Ohm's law is generally **NOT** correct, it's called a law for historical reasons *only*!! It's a law in the same sense in which Hooke's law is a law... it holds only for certain systems under certain conditions, but it's widely known because it's simple and linear!

It's not just superconductors, diodes are a neat everyday example of Ohm's law failing to hold. But it fails for every material under sufficiently extreme circumstances.
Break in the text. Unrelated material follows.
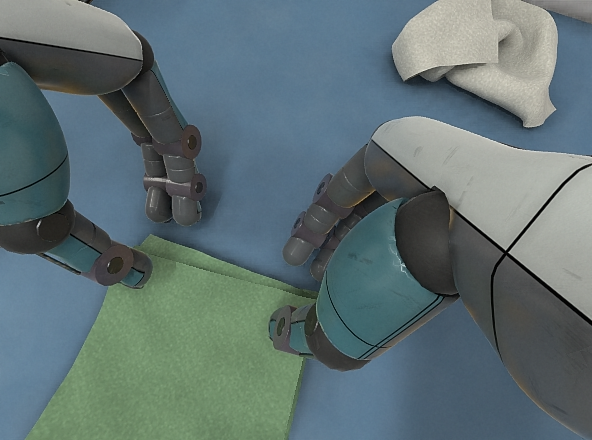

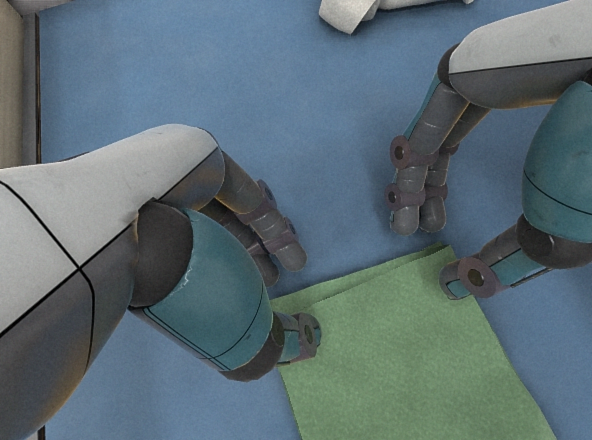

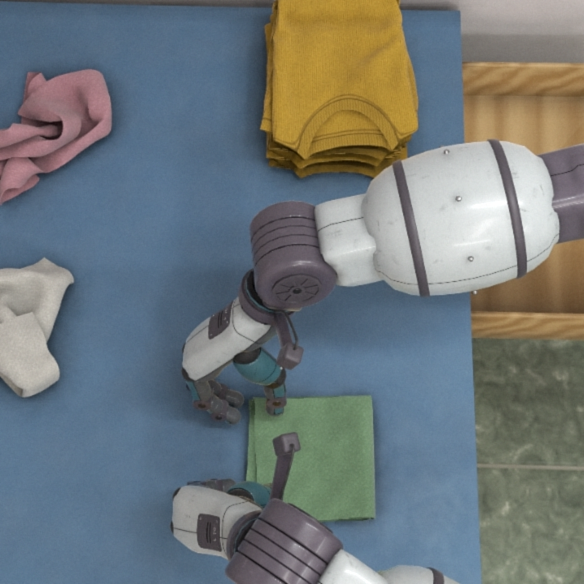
Check out this I-V graph for a diode.

Ohm's law works for ordinary conductors for a reason: the particles carrying the current (usually, but not always electrons) scatter incoherently and inelastically from features of the conductor. In the case of an electron current, at low temperature this scattering is caused by impurities in the conductor; at high temperatures, the dominant source of scattering is electron-phonon scattering (phonons are coherent vibrations of the conductors fundamental lattice). As long as those conditions pertain, you can expect Ohm's law to be a good approximation to the behavior of the current.

However, in a superconductor quantum mechanics rears its elegant head and generates a situation in which coherent effect dominate to a point where is effectively no inelastic scattering and as such no energy loss in the flow of current.

Nor are these the only possible situations, as Schlomo Steinbergerstein notes semiconductors exhibit a wide range of conduction behaviors.

The difference in macroscopic physics is down to a difference in microscopic physics.

This business where regimes dominated by coherent and incoherent interaction show very different behavior comes up a lot in various corners of physics and one could spend a long (and possibly enjoyable) time surveying those effects alone.

Looking at your question from the perspective of ideal circuit theory, an ideal resistor has the following I-V relationship:

$V_R = I_R R$

The voltage across the resistor is proportional to the current through the resistor with constant of proportionality equal to $R$.

In ideal circuit theory, an ideal conductor can be thought of as a "zero ohm resistor". Setting $R = 0$ in the above equation gives:

$V_{R_0}= 0$

In other words, for *any* value of current, the voltage across an ideal conductor is exactly $0V$.

Of course, in the real world, there are no ideal resistors or conductors. However, Ohm's Law is still a good approximation for many materials over some limited operating range.

From Wiki:

The simplest method to measure the electrical resistance of a sample of some material is to place it in an electrical circuit in series with a current source I and measure the resulting voltage V across the sample. The resistance of the sample is given by Ohm's law as R = V / I.

If the voltage is zero, this means that the resistance is zero.